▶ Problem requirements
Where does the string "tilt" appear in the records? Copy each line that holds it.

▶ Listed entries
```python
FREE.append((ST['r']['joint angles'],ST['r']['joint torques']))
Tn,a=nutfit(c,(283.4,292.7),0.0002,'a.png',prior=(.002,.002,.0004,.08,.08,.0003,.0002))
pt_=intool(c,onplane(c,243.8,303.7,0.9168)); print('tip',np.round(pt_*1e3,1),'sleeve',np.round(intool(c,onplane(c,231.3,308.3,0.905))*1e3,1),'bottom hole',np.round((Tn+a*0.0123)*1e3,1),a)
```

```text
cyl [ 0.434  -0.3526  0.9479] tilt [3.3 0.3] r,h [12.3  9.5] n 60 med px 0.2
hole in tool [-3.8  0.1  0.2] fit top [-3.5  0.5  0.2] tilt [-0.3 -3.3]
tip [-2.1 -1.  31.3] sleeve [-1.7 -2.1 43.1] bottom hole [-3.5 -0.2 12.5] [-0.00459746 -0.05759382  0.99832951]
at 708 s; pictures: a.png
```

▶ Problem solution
cyl [ 0.434  -0.3526  0.9479] tilt [3.3 0.3] r,h [12.3  9.5] n 60 med px 0.2
hole in tool [-3.8  0.1  0.2] fit top [-3.5  0.5  0.2] tilt [-0.3 -3.3]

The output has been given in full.